Spanish investigators believe that even the 11 March commuter train bombings in Madrid were at least partially planned from the Al-Qaeda base in Iran. Mustafa Setmariam Nasar, named by Spanish police as a primary suspect, is suspected of having operated from Iran, as is another suspect, Amer Azizi, who is believed to have spent time in Iran before returning to Spain to carry out the attacks, according to Spanish communications intercepts cited in the "Los Angeles Times."
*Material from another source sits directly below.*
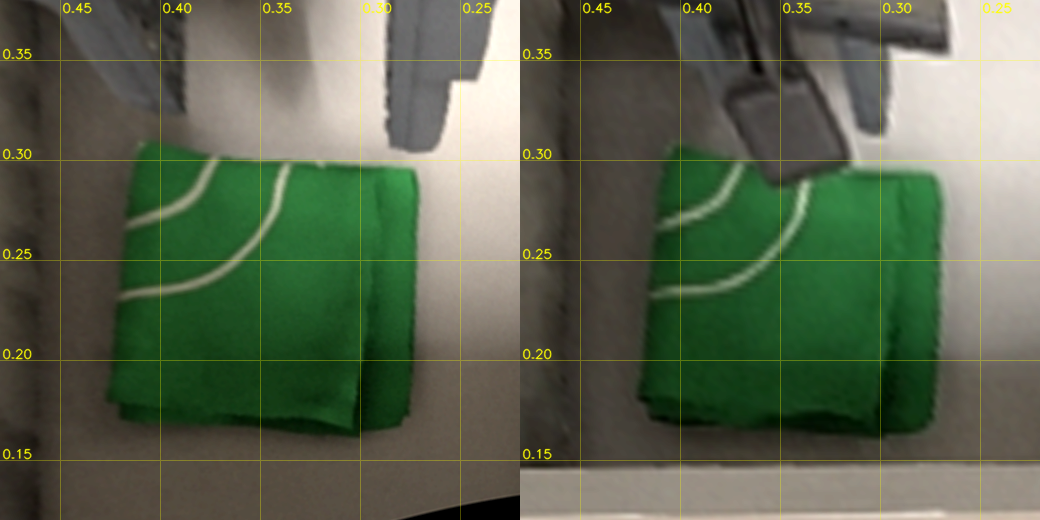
These intercepts indicate that Azizi met with then-Al-Qaeda-affiliate Abu Musab al-Zarqawi, a Jordanian terrorist believed to be behind various assassinations, car bombings, and beheadings in Iraq. It is widely reported that he too has used Iran as his base of operations, where he was able to extend his reach as far as Europe, and where he remains the primary suspect in terror plots involving chemical and biological weapons attacks on targets in Europe that were foiled in 2002 and 2003, according to law enforcement authorities in London and Paris cited by the "Los Angeles Times." U.S. government officials are said to believe that al-Zarqawi had more contact with the Iranian government than he ever did with former Iraqi President Saddam Hussein, according to "Newsweek" of 25 October. Although some U.S. analysts remain skeptical of the notion that al-Zarqawi could have established a close relationship with the Shi'ite regime given his alleged hostility toward Shi'ites in general, Jordanian intelligence have corroborated the existence of such links, the weekly reported.
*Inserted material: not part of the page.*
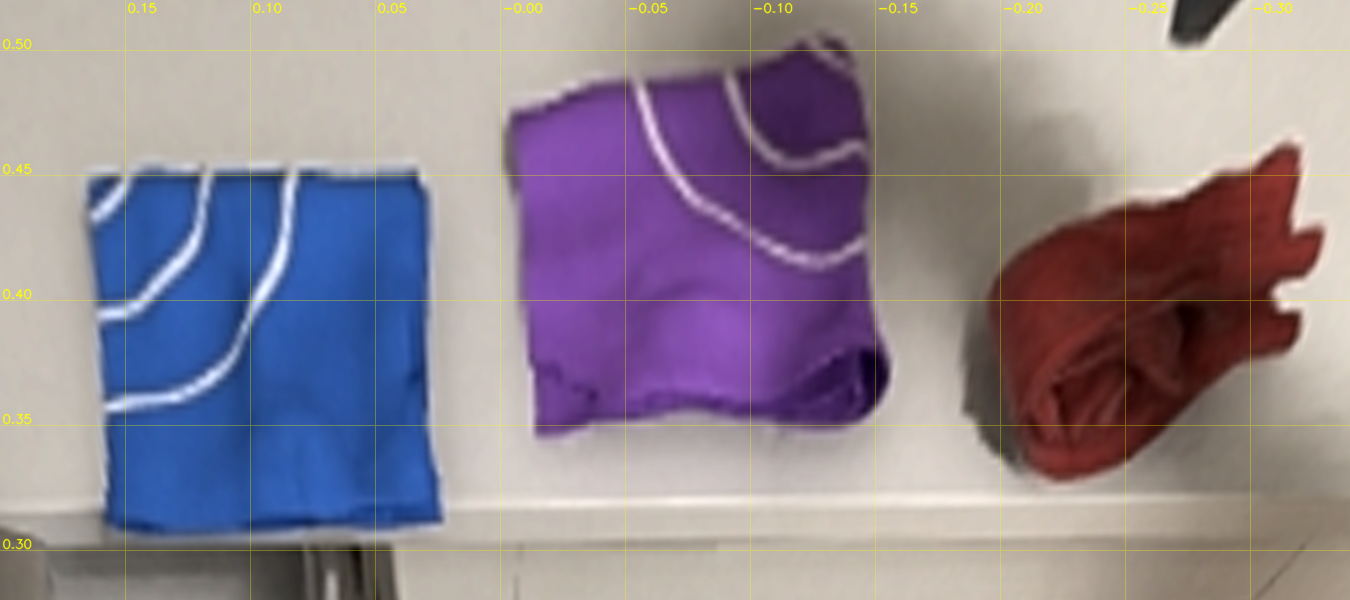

That al-Zarqawi was indeed allowed to operate from Iran was confirmed by a commander of the elite Al-Quds unit of Iran's Islamic Revolution Guards Corps (IRGC), General Qasem Suleimani, who reportedly said that the IRGC provided assistance and refuge to al-Zarqawi in order to prevent the establishment of a pro-U.S. regime in Iraq, according to "Al-Sharq al-Awsat" on 11 August. The general's remarks contrast with the official position of the Iranian government, which is that it has "no affinity" with Al-Qaeda and has from time to time arrested and extradited various Al-Qaeda suspects to their home countries. In August, the Iranian Intelligence Ministry foiled a series of assassinations allegedly being planned by Al-Qaeda's Adel along with a high-ranking leader of the IRGC, "Al-Sharq al-Awsat" reported on 19 August. The plot, which was revealed in recorded telephone calls, targeted U.S. military, CIA, and FBI personnel in the former Soviet Republics that neighbor Iran. According to the Arabic daily's source, the plot was apparently conceived in order to force a confrontation with both the United States and Iran's northerly neighbors -- Armenia, Azerbaijan and its Nakhchivan exclave, and Turkmenistan -- and it furthermore shows the deep divisions between the hard-line and reformist factions in determining Iranian foreign policy. Many Iran experts are not surprised that the IRGC might provide assistance and refuge to Al-Qaeda members at the same time that other elements of the Iranian government, such as the Intelligence Ministry, are arresting and extraditing Al-Qaeda suspects. Many experts believe the IRGC operates beyond the control of elected politicians in Tehran and answers only to the hard core of the unelected clerical elite. As a top French law enforcement official told the "Los Angeles Times": "Iranians play a double game. It is a classic Iranian style of ambiguity, deception, manipulation.

Everything they can do to trouble the Americans, without going too far, they do it. They have arrested important Al-Qaeda people, but they have permitted other important Al-Qaeda people to operate."